Reclaiming Pakistan had made my fragile anchor slip away and my feet were sliding on wet sand. My terms of belonging had changed: I was not whole. I wasn’t a Westerner of foreign origin. I was not someone who, to quote Suyin, ‘happened to live’ abroad and went back for my roots: I was someone who had left behind a homeland and never found anything to replace the empty patch. Wherever I was I’d always look for a part of myself in the city I’d been sent away from. As I wrote then: all my mirrors of belonging have cracked. I came back to London and began to write my most difficult, tangled stories. My second collection came out, after a long struggle. I’d learnt, as Suyin had told me long ago, that writing wasn’t a gentle recreation. She didn’t call on some of her last trips to London – she said she’d thought I was too busy to see her. Perhaps it was life, or Pakistan, or my father’s death that distanced me. I no longer remember.
The last time I saw her was when a century was ending. Her century. She was eighty-two and I, forty-four. We met for a pizza on Baker Street. Her husband was there. She was resplendent in red, as ever beautiful and loquacious, but in the company of a third, some of the intimacy was gone, replaced by that transparent barrier Asians of all cultures raise so naturally: Gender. Age. Diffidence. Difference.
As the millennium descended, she was slowly leaving the world behind. No writing, no letters, no travels. Her books were out of print. She no longer had anything to say about China: disenchantment? A shattering of dreams?
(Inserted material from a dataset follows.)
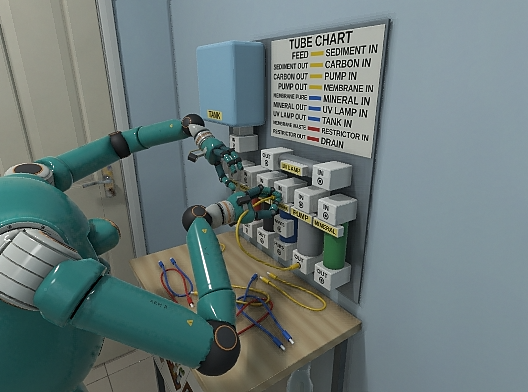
Long ago, walking down a snowy street near her Lausanne apartment, she’d told me: ‘I want to die with not a breath unshed. With empty sleeves. I’ve given away almost everything I owned.’
When I spoke to her – was it 2000? Or 2002? – she was tender; yet again, she said, she’d mislaid my phone number. Halfway through the conversation I realised she was no longer talking to me, but to someone else she thought I was.
She didn’t call again. I often thought of her and told myself I’d ring. Somehow, I never did.